Salopp formuliert: Wer einen Grammy gewinnt, wird kreativer. Denn nach einem Gewinn weichen Künstler und Künstlerinnen stilistisch von ihren früheren Arbeiten ab. Und unterscheiden sich auch stärker von anderen Musikschaffenden ihres Genres. Die Vermutung liegt nahe, dass eine Grammy-Auszeichnung das Selbstvertrauen in den eigenen kreativen Weg stärkt.
Grammys machen stark
Die Studie zeigt zudem, dass sich der Gewinn eines Grammys auch auf die Beziehung der Preisträger zu ihrem Geschäftsumfeld auswirkt. Immer wieder gibt es Fälle, in denen Musikschaffende sich darüber beschweren, dass Plattenfirmen ihre künstlerische Freiheit einschränken, um kommerziell erfolgreiche Musik zu produzieren. Ein Grammy kann auch die eigene künstlerische Position stärken im Kampf mit Plattenfirmen.

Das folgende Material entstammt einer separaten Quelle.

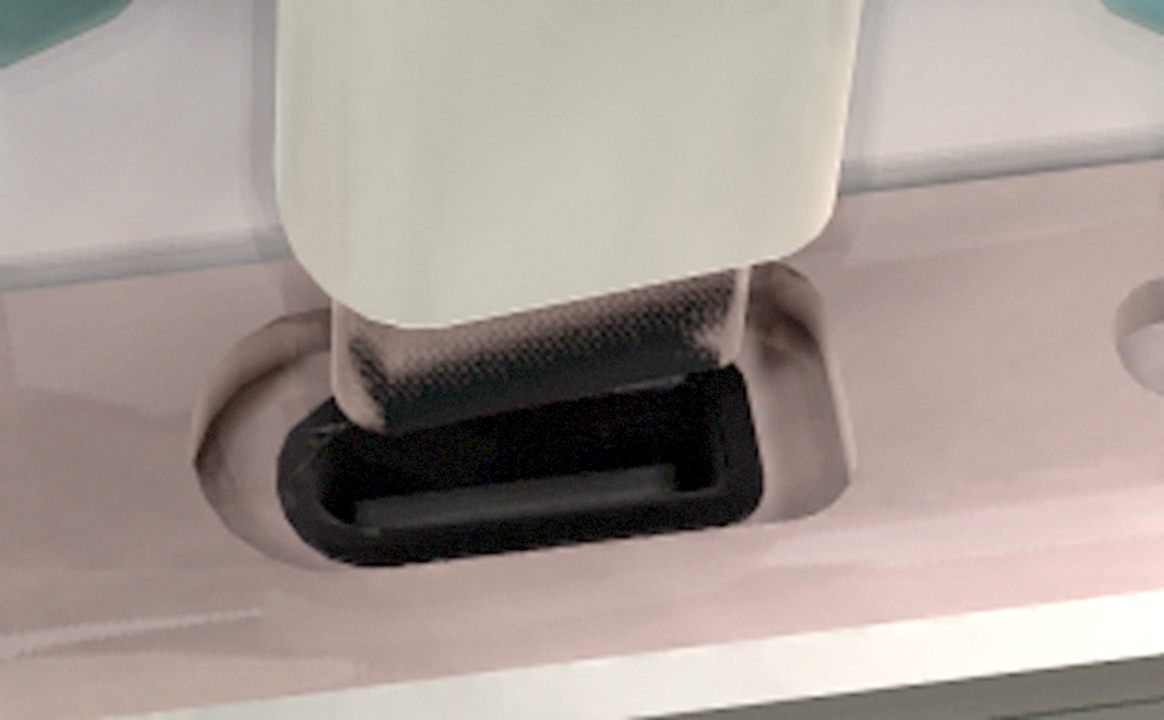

Nomination macht konventioneller
Wer einen Grammy gewinnt, bekommt kreativen Rückenwind und wird musikalisch mutiger. Ganz anders diejenigen Musikschaffenden, die nominiert sind, aber nicht gewinnen. Ihre Musik entwickelt sich in eine konventionelle Richtung. Die Forscher vermuten dafür zwei Gründe. Weil die Musik nicht zur erhofften Auszeichnung geführt habe, würden Nominierte ihren Stil in eine Richtung lenken, von dem sie sich künftig höhere Erfolgschancen erhoffen. Zum anderen werde die Nichtauszeichnung als Reaktion auf das eigene musikalische Abweichen von Konventionen interpretiert. Die Folge ist in beiden Fällen die gleiche: weniger Risikobereitschaft und weniger Experimentierfreude.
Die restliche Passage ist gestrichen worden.